In view of these potential advantages of Marketplace coverage, why would anyone still choose to elect COBRA coverage? There are a number of possibilities.

  • First, the individual may not qualify for the premium subsidies or cost-sharing reductions. The premium subsidies are available only if an individual’s total household income does not exceed 400% of the Federal Poverty Level, and the cost-sharing reductions are phased out at 250% of the Federal Poverty Level.

  • Alternatively, an individual who has satisfied a substantial portion of an annual deductible or out-of-pocket maximum under an employer plan may wish to elect COBRA coverage for the remainder of that plan year to avoid having to satisfy a new deductible or out-of-pocket maximum for that same year.

  • Finally, an individual may miss a special enrollment deadline for Marketplace coverage, but still be eligible to elect COBRA coverage. This is because the deadline for electing Marketplace coverage is 60 days after the event giving rise to the special enrollment right, rather than 60 days after the individual is notified of his or her right to elect COBRA coverage.

As under prior guidance, there is no legal obligation to use these model COBRA notices. However, any administrator who uses these revised notices (tailored, as appropriate, to fit specific plan provisions) will be deemed to have complied with the notification requirements. Accordingly, administrators that have previously relied on the DOL model notices should immediately begin using these revised models, instead.

Special Enrollment Period for COBRA Beneficiaries

As noted above, an individual who is purchasing COBRA coverage may not simply drop that coverage and move to a Marketplace plan at any time. This must be done either when COBRA has been exhausted, during an annual Marketplace enrollment period, or following another Marketplace special enrollment event. CMS is concerned, however, that prior versions of the model COBRA election notice did not sufficiently describe these restrictions.

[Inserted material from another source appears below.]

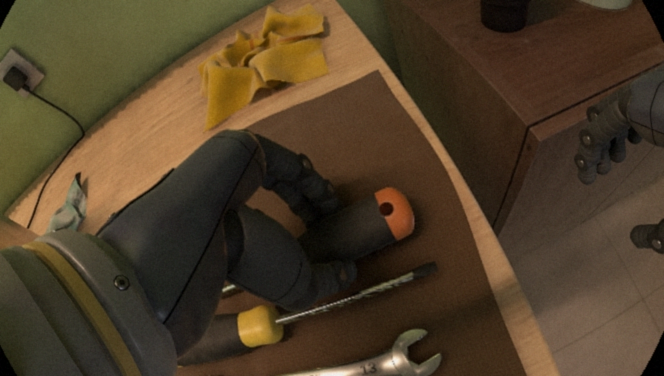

As a result, the CMS Bulletin announces a one-time special enrollment period for current COBRA beneficiaries. Any such beneficiary has a period of 60 days from the date of the CMS Bulletin (or until July 1, 2014) to drop COBRA coverage and enroll in a plan purchased through a federally facilitated Marketplace. (It is not yet clear whether states that operate their own Marketplaces will follow CMS’s lead in this area.) The Bulletin explains that an individual should call the Marketplace call center at 1-800-318-2596 if they wish to take advantage of this opportunity.

Although not required to do so, sponsors of health plans may wish to advise their current COBRA beneficiaries of this one-time Marketplace enrollment opportunity (which is not referenced in even the revised notices).

Revised CHIPRA Notice

 

As explained in our February 27, 2009, article, the Children’s Health Insurance Program Reauthorization Act of 2009 (“CHIPRA”) expanded both Medicaid and the Children’s Health Insurance Program (“CHIP”) by allowing states to use Medicaid or CHIP funds to subsidize premiums paid for coverage under employer-sponsored plans. Employers having employees in any of the states that offer such subsidies are required to notify their employees of this option. Our March 1, 2010, article discussed a model CHIPRA notice that was drafted and released by the DOL for this purpose.

In view of the Marketplace alternative, that model CHIPRA notice has also been revised. The opening paragraph of the notice now explains that individuals who are not eligible for Medicaid or CHIP may still be able to purchase coverage through a Marketplace. For additional information, they are referred to www.healthcare.gov.

The CHIPRA notice must be provided annually, before the beginning of each plan year. Employers that are subject to this CHIPRA notification requirement should now substitute this revised CHIPRA notice for the version they have been using.